Tao: “I think the next few decades of mathematics will be characterized by interdisciplinary synthesis of disparate fields of mathematics; the emphasis will be less on developing each field as deeply as possible (though this is of course still very important), but rather on uniting their tools and insights to attack problems previously considered beyond reach.”
————
These quotes do a pretty admirable job of summarizing the cognitive and mathematical objectives of quantum system engineering (which is why I too the trouble to enter so many of them!).
And Tao’s comment “There has also been a significant advance in simplification and insight [in that] several difficult pieces of mathematics [are being] unified into a single difficult piece of mathematics” made me LOL. 🙂
Comment #5 February 13th, 2007 at 5:32 am
Terence Tao said (see above): “Some universal heuristics and themes have emerged that can describe large parts of mathematics quite succinctly; for instance, the theme of passing from local control to global control, or the idea of viewing a space in terms of its functions and sections rather than by its points, lend a clarity to the subject that was not available in the days of Poincaré or Hilbert”
If we apply this to computational complexity, then it is pretty clear (IMHO) that “local control” is logic, and “points” are gates.

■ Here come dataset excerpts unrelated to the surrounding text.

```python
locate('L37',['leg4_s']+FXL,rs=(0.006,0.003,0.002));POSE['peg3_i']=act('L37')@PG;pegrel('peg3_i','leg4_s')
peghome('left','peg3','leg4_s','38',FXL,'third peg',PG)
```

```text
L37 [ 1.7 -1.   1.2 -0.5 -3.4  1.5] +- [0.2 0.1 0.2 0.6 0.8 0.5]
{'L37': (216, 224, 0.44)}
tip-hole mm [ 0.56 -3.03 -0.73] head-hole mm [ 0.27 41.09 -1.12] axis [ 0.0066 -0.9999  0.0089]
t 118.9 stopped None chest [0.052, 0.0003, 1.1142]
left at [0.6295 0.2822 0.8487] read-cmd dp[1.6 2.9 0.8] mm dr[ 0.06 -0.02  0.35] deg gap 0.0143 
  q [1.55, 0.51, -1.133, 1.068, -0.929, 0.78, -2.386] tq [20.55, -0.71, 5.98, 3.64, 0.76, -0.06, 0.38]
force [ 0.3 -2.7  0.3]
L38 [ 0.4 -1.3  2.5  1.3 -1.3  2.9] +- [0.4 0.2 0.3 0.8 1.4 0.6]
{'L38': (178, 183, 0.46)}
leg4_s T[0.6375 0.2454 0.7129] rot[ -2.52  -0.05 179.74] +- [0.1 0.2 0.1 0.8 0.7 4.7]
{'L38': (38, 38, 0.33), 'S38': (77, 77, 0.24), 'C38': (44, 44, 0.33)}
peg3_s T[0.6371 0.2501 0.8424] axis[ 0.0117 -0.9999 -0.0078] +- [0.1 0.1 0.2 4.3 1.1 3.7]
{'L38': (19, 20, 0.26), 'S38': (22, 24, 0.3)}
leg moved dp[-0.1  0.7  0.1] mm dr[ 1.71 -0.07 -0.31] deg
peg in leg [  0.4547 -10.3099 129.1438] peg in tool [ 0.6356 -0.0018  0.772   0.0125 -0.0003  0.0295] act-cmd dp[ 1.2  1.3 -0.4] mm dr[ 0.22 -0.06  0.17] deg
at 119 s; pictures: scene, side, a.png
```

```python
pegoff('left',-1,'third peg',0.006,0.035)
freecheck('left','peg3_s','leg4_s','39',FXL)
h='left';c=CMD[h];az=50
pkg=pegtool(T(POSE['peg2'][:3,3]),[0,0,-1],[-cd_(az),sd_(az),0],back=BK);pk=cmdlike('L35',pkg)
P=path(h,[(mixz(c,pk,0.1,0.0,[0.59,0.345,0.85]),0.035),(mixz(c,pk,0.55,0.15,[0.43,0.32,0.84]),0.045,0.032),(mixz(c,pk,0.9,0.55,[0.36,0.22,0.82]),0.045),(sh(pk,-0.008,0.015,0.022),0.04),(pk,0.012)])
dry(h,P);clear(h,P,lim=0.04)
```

So I would be interested to learn, in the context of computation, what emerging themes map onto Tao’s notions of “global control”, “functional spaces”, and “sections”?
And are these emerging mathematical tools sufficiently powerful to offer a reasonable prospect of understanding computational complexity “quite succinctly”?
The above questions were, to me, the most interesting questions provoked by Tao’s commentary.